Griechenland wäre zwar gerettet, aber ohne tiefgreifende Reformen in der gesamten Struktur des Landes hätte dies aber wohl noch schlimmere Folgen. Zunächst könnte sich das Land am Kapitalmarkt problemlos riesige neue Kredite besorgen, denn die internationalen Großbanken würden das Spielchen von vorne spielen, immer mit der Absicherungserfahrung aus dem letzten großen Schuldenschnitt. Genauso schlimm wäre aber auch die psychologische Wirkung bei all jenen Staaten, die eisern gespart haben, um ihre eigene Schuldenkrise zu überwinden. Ein Fortbestand einer Währungsunion, gar der gesamten EU wäre akut gefährdet. Dieser Weg aus dem Dilemma scheint also auch nicht möglich, zumal der Verlust dieser riesigen Summen für kein Land ohne Wirkung bleibt. 

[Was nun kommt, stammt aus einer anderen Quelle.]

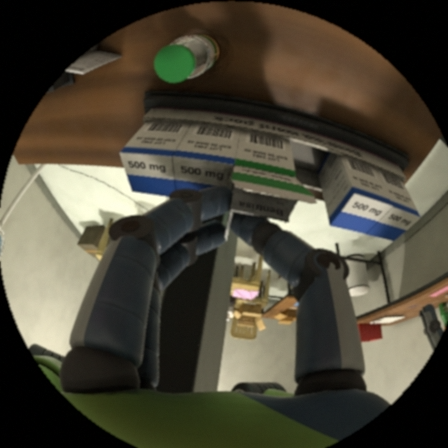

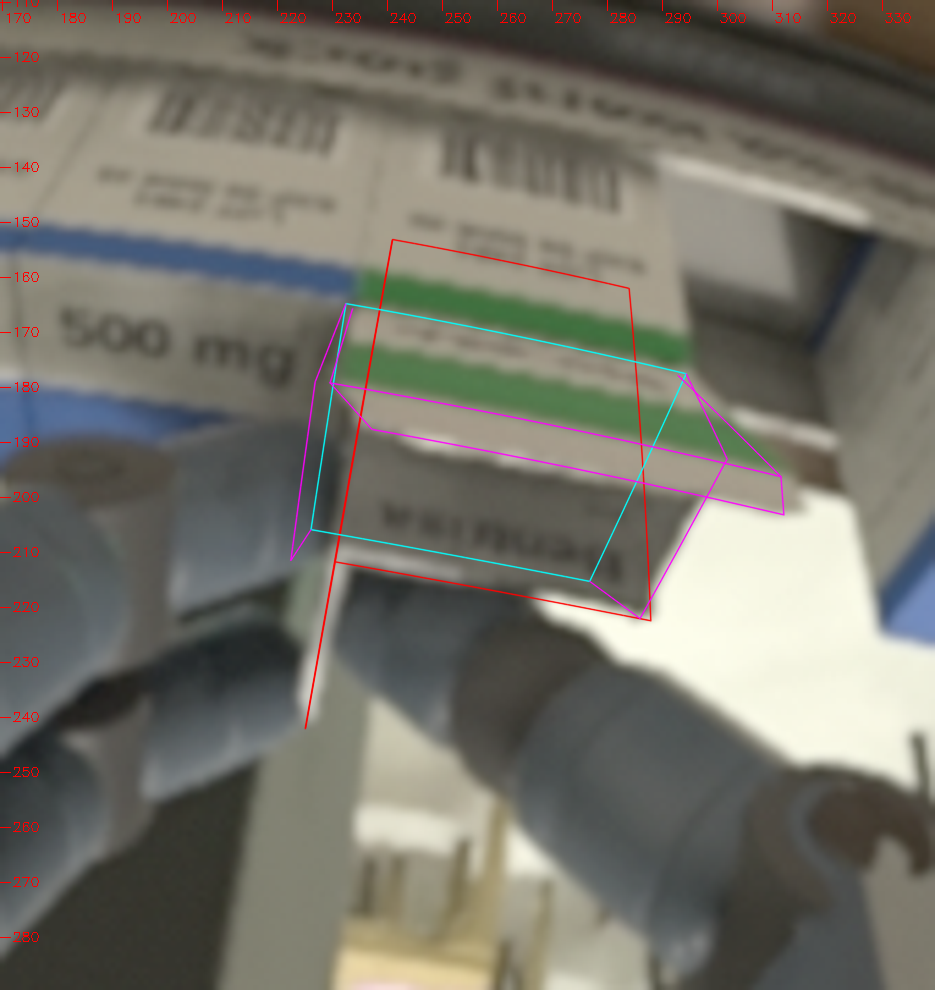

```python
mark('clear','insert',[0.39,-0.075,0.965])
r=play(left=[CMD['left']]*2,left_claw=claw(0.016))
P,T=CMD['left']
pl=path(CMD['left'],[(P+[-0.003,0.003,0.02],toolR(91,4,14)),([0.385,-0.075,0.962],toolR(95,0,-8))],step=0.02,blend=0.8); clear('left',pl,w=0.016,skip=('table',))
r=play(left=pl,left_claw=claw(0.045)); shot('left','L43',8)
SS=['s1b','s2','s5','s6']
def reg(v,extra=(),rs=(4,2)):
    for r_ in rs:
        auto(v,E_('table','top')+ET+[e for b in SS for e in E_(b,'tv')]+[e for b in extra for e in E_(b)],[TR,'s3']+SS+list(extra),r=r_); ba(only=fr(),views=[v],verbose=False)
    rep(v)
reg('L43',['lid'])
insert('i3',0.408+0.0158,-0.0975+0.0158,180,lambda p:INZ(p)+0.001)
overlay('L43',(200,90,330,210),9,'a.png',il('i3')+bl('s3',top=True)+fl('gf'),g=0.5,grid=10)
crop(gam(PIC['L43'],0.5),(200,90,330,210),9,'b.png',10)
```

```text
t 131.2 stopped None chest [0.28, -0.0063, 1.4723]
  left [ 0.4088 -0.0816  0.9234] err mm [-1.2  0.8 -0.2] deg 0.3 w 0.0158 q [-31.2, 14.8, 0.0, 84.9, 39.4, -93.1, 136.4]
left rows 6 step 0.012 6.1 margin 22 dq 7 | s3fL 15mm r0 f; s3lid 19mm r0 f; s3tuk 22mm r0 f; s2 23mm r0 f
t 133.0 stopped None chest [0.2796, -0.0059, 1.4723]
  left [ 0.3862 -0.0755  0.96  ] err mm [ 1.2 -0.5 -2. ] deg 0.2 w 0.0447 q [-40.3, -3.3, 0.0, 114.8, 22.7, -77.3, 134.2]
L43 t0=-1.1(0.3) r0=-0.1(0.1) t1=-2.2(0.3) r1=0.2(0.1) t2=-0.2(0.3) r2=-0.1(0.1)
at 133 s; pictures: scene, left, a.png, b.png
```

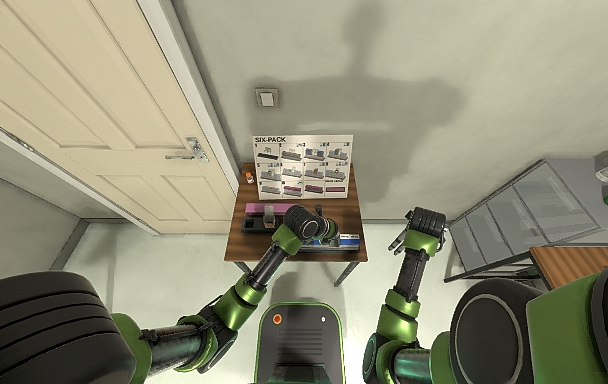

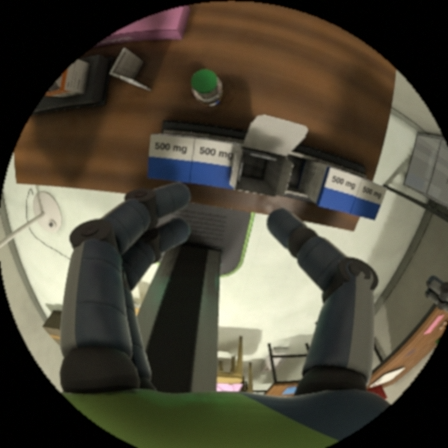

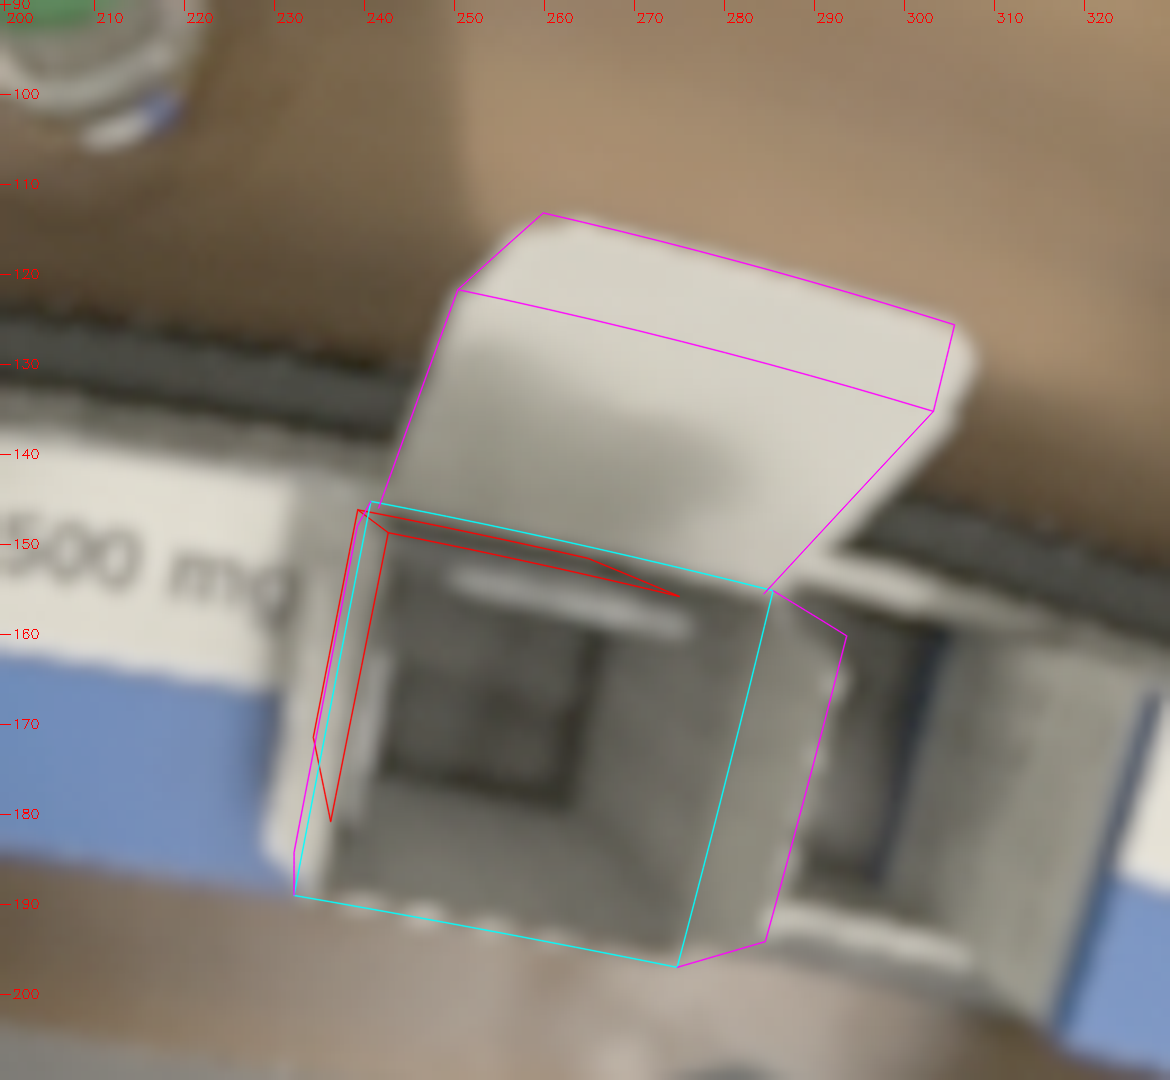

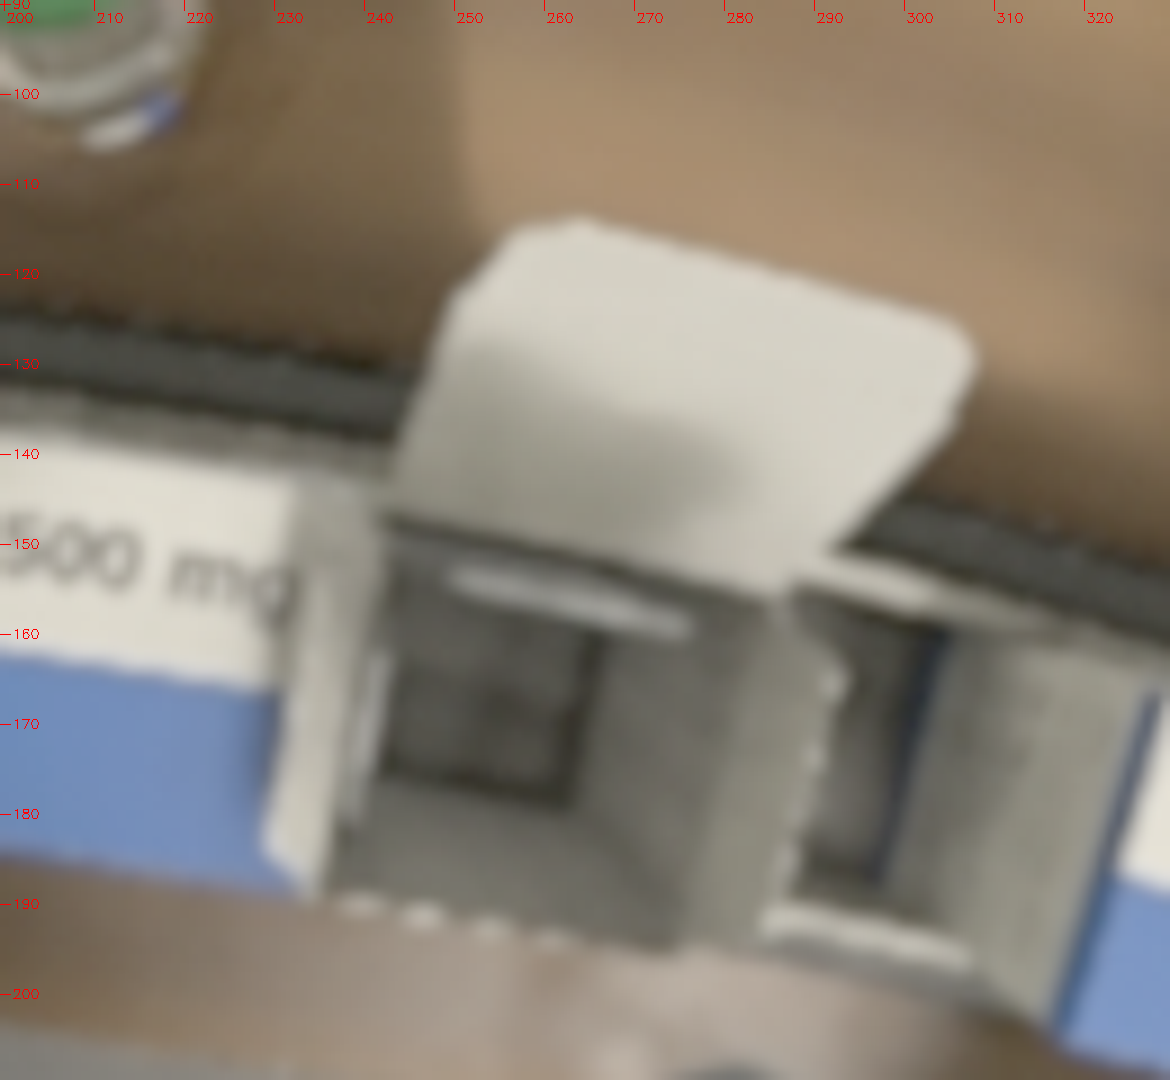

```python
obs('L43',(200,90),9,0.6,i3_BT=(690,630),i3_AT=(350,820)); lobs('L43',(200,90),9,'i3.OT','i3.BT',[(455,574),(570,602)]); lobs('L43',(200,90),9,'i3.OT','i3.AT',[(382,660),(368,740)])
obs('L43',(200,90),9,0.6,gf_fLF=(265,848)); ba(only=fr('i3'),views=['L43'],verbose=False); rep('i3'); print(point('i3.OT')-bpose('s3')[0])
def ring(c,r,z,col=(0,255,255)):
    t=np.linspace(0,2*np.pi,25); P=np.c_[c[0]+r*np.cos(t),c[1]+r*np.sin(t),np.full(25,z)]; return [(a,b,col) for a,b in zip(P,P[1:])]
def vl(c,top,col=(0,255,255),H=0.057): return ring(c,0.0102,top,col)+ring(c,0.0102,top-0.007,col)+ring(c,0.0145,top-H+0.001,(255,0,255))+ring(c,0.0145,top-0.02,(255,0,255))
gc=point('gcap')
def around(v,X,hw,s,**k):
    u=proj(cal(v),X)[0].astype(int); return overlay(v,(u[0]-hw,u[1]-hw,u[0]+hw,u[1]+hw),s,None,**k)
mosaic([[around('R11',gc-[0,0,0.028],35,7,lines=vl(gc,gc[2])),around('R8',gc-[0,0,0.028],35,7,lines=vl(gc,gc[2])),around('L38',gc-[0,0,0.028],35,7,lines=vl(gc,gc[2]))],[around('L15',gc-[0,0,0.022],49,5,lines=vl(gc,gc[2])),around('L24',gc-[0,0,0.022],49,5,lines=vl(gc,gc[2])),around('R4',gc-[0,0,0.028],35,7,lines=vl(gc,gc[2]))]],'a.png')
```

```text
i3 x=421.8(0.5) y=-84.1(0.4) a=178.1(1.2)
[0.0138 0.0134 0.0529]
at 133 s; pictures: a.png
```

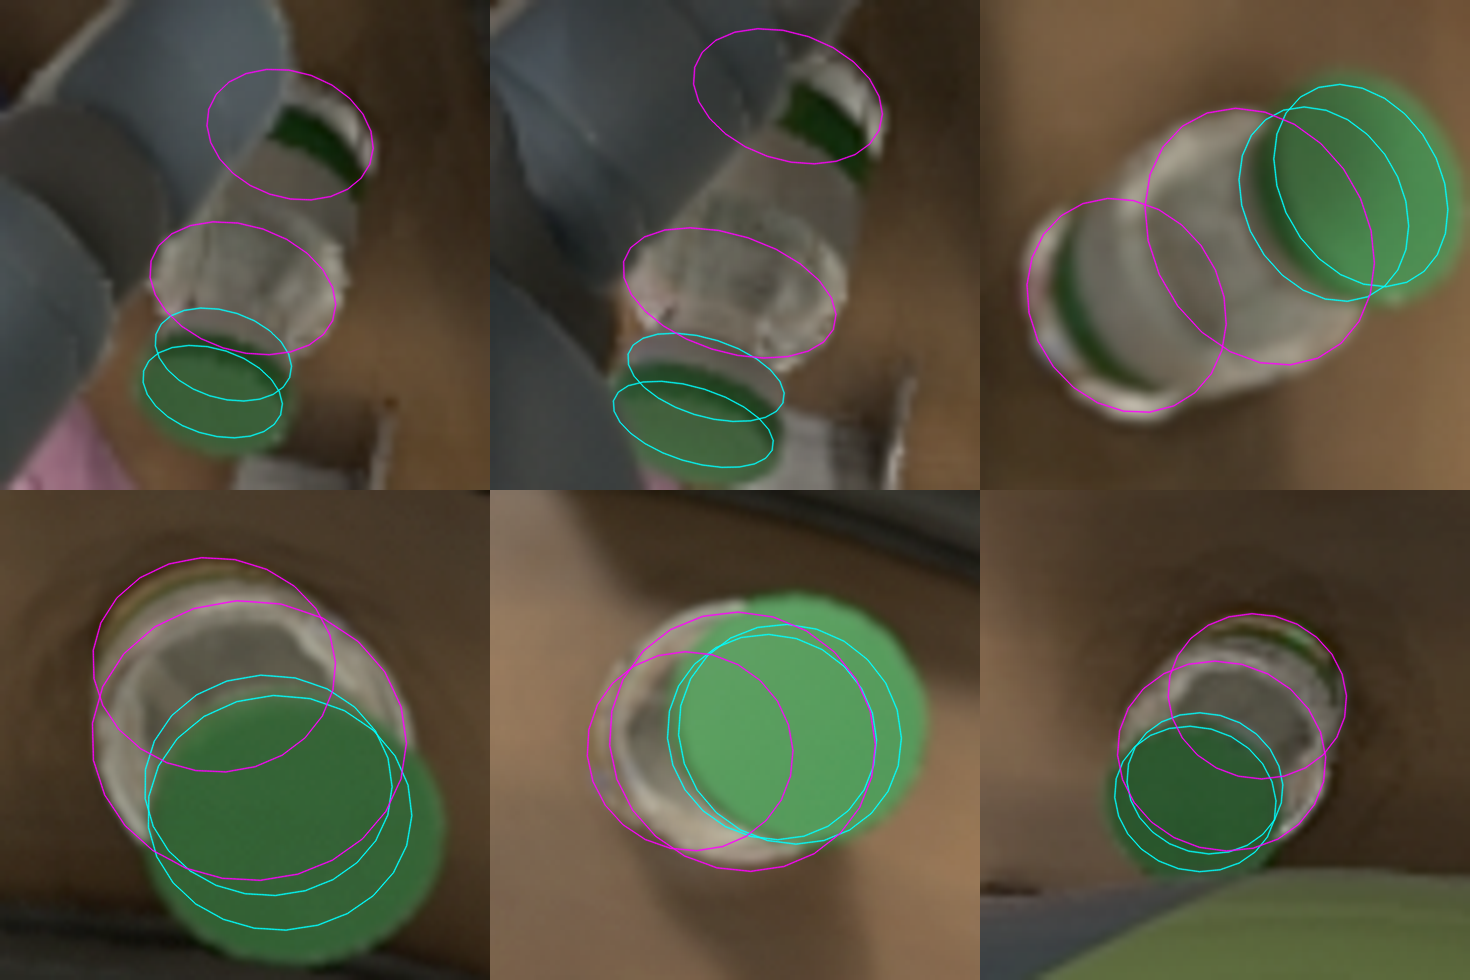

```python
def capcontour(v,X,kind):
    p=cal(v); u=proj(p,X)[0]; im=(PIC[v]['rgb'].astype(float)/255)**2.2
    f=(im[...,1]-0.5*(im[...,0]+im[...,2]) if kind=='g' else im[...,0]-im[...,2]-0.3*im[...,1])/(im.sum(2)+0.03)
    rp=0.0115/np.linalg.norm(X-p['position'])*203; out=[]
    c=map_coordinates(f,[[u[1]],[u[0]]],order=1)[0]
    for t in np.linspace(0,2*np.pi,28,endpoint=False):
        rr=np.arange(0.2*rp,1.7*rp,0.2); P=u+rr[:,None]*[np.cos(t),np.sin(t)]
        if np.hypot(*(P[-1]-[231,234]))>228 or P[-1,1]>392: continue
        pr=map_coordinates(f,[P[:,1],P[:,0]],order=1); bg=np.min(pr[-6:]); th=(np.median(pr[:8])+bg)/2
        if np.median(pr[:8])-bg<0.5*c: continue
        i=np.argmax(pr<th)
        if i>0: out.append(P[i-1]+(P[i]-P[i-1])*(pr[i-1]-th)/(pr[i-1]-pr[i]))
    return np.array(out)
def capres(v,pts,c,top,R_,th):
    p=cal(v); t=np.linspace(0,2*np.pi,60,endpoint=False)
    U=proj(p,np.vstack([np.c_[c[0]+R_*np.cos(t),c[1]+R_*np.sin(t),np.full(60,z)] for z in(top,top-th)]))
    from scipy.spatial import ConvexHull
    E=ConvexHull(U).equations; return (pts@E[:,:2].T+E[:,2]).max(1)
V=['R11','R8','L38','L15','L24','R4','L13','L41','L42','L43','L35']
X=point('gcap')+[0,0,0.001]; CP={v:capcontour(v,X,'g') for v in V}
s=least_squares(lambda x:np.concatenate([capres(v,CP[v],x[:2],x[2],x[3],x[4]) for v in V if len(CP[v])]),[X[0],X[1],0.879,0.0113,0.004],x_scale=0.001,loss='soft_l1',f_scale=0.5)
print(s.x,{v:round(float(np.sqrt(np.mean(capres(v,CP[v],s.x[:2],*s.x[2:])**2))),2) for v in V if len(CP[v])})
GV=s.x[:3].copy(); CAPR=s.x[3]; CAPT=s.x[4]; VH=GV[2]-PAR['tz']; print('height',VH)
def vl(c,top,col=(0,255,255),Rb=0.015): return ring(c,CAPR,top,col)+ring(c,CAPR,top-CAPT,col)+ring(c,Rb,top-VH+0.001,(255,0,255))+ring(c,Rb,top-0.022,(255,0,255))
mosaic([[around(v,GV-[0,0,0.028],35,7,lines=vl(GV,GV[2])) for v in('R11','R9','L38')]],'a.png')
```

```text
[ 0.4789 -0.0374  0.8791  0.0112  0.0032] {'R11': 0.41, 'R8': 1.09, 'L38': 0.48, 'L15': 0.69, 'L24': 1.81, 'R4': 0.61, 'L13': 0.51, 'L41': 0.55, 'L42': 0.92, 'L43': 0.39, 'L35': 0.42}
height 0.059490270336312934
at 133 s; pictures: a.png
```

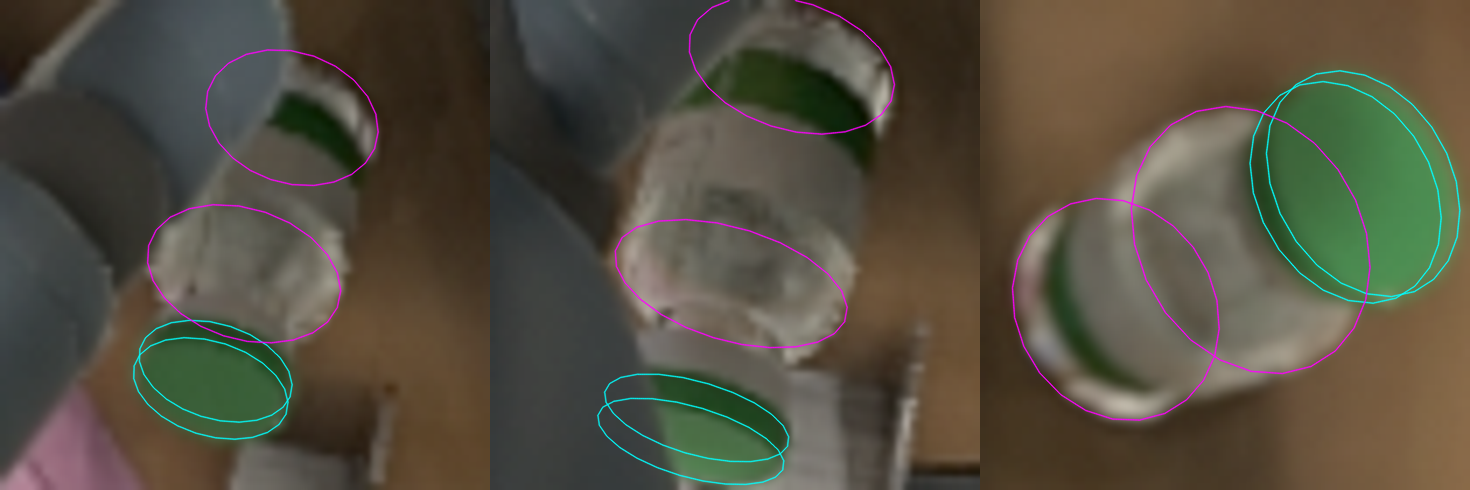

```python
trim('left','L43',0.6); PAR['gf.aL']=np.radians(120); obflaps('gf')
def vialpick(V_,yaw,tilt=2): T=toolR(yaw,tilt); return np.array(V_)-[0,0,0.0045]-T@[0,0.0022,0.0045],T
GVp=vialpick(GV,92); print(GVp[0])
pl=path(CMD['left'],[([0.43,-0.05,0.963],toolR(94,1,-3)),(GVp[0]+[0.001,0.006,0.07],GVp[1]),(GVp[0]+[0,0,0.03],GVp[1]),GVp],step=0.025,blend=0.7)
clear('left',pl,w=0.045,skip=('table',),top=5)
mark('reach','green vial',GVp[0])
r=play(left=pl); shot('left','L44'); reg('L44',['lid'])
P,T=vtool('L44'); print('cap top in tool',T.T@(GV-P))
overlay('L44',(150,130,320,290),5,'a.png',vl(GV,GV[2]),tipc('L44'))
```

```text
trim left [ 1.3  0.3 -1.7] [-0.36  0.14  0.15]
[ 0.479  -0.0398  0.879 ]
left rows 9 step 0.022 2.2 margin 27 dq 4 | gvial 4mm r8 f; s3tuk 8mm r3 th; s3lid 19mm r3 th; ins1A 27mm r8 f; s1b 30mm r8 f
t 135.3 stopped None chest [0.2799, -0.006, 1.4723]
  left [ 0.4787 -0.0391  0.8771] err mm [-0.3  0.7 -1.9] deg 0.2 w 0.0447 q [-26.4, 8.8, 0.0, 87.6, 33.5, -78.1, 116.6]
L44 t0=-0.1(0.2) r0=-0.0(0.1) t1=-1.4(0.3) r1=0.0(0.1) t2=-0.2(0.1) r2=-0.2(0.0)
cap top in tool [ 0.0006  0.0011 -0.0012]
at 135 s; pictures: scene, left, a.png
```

Die Zeit drängt. Wenn bis Donnerstag keine Lösung gefunden wird, und die sehen die Gläubigerinstitutionen in Zugeständnissen der griechischen Regierung zu weiteren Sparmaßnahmen, Strukturreformen und Steuererhöhungen, also alles das was im Wahlkampf vehement abgelehnt wurde, dann wird es zu der Auszahlung einer letzten Tranche eines früher vereinbarten Kredits nicht mehr kommen, da dieser reformabhängig war. Dieses Geld benötigt Griechenland aber unbedingt, um ein Teil seiner Schulden beim IWF(Internationalen Währungsfond) zurück zu zahlen, da dieser bereits die letzten Schuldenzahlungen bis Ende Juni zurück gestellt hat.Dies wäre die Insolvenz des griechischen Staates mit bisher noch unübersehbaren Folgen. 

Nach einem elend langen Vorspiel kommen wir jetzt allmählich auf den Punkt dieses beinharten Pokerspiels. Tsipras kann nicht einfach die strikten Bedingungen der Gläubiger erfüllen, sonst ist seine politische Karriere schnellstens beendet. Er kann aber auch nicht Griechenland vor die Hunde gehen lassen, weder durch die weiter steigende Verschuldung, aber auch nicht durch eine Pleite, von der sich das Land niemals mehr erholen würde. Außerdem will die Mehrzahl der Griechen sowohl in der EU, als auch im Euro bleiben. 

Die Mär, dass mit der Drachme alles besser werden würde, ist Augenwischerei. Zwar könnte das Land billiger produzieren, theoretisch, aber sie haben kaum eine Industrieproduktion. Haupteinnahme-Quelle ist der Tourismus und das Olivenöl. Der Tourismus könnte zulegen, weil die Urlauber aus dem Ausland weniger bezahlen müssen. Aber schon befürchten die einheimischen Hoteliers, dass der Standard in ihren Hotels rapide sinkt, weil alle Importe von benötigten Waren unbezahlbar wären. Und dies gilt für alle Importwaren, von denen Griechenland in allen Bereichen abhängig ist. 

Diese Tür ist für den griechischen Ministerpräsident bei vernünftiger Würdigung jedenfalls ebenso verbaut. Nein, er muss einen anderen Weg gehen und zwar den Weg des Kompromisses. Dies bedeutet nicht den Forderungen der Gläubiger blind zu folgen, sondern zunächst einmal Lösungen anzubieten, die erträgliche Kürzungen, aber noch mehr strukturelle Verbesserungen des Staates beinhalten. Die Reichen müssen zur Kasse gebeten werden, denn denen kann ja auch nicht daran gelegen sein, dass ihr Land von dem sie eh das Meiste besitzen in den Abgrund stürzt. 

Wenn man dann eine einvernehmliche Lösung gefunden hat, von der auszugehen ist, dass die Gläubiger den Griechen dabei sehr entgegenkommen werden, schon aus oben genannten Gründen, wenn der Ton zwischen den Verhandlungsparteien wieder freundlicher wird, dann ist es unumgänglich, dass Griechenland massive Unterstützung erhält. Diese ist notwendig zur Restrukturierung und zum Wiederaufbau der Wirtschaft und des Landes. Nach der Umsetzung der Reformen und bei der nötigen Rechtssicherheit in Verwaltung, Justiz und staatlichen wirtschaftlichen Vereinbarungen wird es dann nicht sehr lange dauern, bis Investoren aus aller Welt in Athen anklopfen, denn hier lassen sich wieder gute Geschäfte machen, die dann dem Staat auch sprudelnde Steuerquellen bringen. 

Die Bevölkerung fasst wieder Mut, denn sie sieht, dass das Elend zu Ende geht und die Zukunft neue Chancen bietet. In einer solchen Atmosphäre ließe sich dann konstruktiv über einen teilweisen Schuldenerlass verhandeln, denn mit einer wachsenden Wirtschaft hätte Tsipras ganz neue Trümpfe in der Hand und er wäre langfristig in der Lage, einen beträchtlichen Teil von Griechenlands Schulden aus eigener Kraft zu tilgen.